I had an answer in which I assumed something that I do not believe is true. I can give a partial result though, and I think the computation below is a useful rewrite.
Here is the example which made me realize what was wrong. For intuition of the phase transition you're observing, consider the case when $s$ is very small (or 0). Then it behooves you to take your approximating $A$ to have a bunch of entries around $1$, and one very small entry. This gives us an upper bound on distance of about $1$, for small $s$. In particular your bound in section 4 is suboptimal (because it is around $n/2$ for small $s$).
----------
Below we consider the problem if we get rid of the dimension and think of $k/n$ as an approximation of a number in $[0,1]$.
We pick up from your optimization problem (1).
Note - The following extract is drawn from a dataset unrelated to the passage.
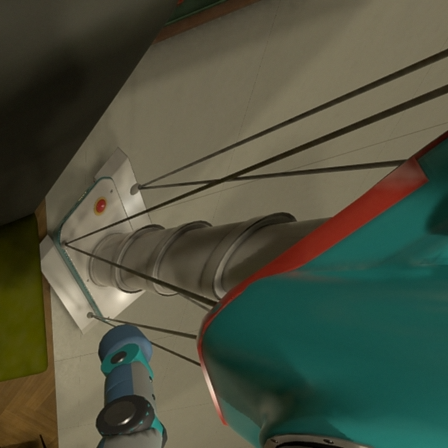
It is convenient to write
$\alpha = k/n$ and $l = \log(s)/n$ so that your optimization problem is equivalent to minimizing
$$G(a,b,\alpha) = \alpha (a-1)^2 + (1-\alpha) (b-1)^2$$
over the set
$$H(a,b,\alpha) = l, \quad a>0,\quad b>0,\quad \alpha \in [0,1], \quad n\alpha \in \mathbb{N}$$
where $H(a,b,\alpha)$ is
$$H(a,b,\alpha) = \alpha \log (a) + (1-\alpha) \log (b).$$
**The constraint that $n \alpha$ is an integer** is *roughly* like your statement that $F$ decreases as $n$ increases. (The constraint as written immediately implies, for example, that $F$ is smaller for $2*n$ than for $n$.)
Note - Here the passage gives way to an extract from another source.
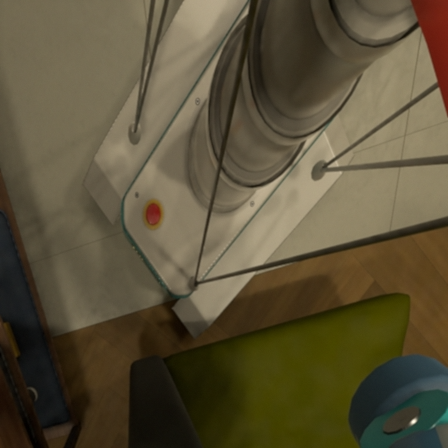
Let's use Lagrange multipliers in the $a$ and $b$ coordinates. The symmetry of the equation means we should be able to actually solve some equations (like a problem in a calculus text). This method tells us that, for fixed $\alpha$, for some $\lambda$ in $\mathbb{R}$, the optimizer will satisfy
$$\alpha (a-1)= (\lambda/2) \alpha 1/a$$
$$\alpha (b-1) = (\lambda/2) \alpha 1/b$$
or,
$$a(a-1) = b(b-1)$$
For fixed $a$ this is a quadratic in $b$ and therefore has at most **two real solutions**. In fact the two solutions are $b = a$ and $b=1-a$. (Edit: at this point we have really moved backwards: we are at the point where you realized $\sigma_i$ may have at one or two values.)
**The first** is unsurprising consider either the symmetry of the optimization problem, or the original source. Coming back to the original problem we have the competitor for the optimization
$$a = s^{1/n}, \quad \alpha = \text{anything}, \quad \color{red}{G(a, a, \cdot) = (1-s^{1/n})^2}$$
which corresponds to the simple guess of $A$ being a diagonal matrix. **This is the solution in the top of your case statements.**
**The second** solution $b=1-a$ is more difficult to deal with, but demonstrates the phase transition that you observed in the case $n=2$. First note that, since we are constrained to positive $a,b$, this competitor does not exist unless there is a solution to $H(a,b,\alpha) = l$ with $a$ and $b$ smaller than 1. Unwinding definitions this would imply that this competitor only possibly exists in the region $s < 1$. Anyway, now we can reduce understanding these competitors to understanding: optimize
$$\bar G (a, \alpha) := G(a, 1-a, \alpha)$$
over
$$\bar H (a, \alpha) := H(a, 1-a, \alpha) = l, \quad a \in [0,1], \alpha \in [0, 1], n \alpha \in \mathbb{N}$$
Unfortunately, this is as far as I can go now.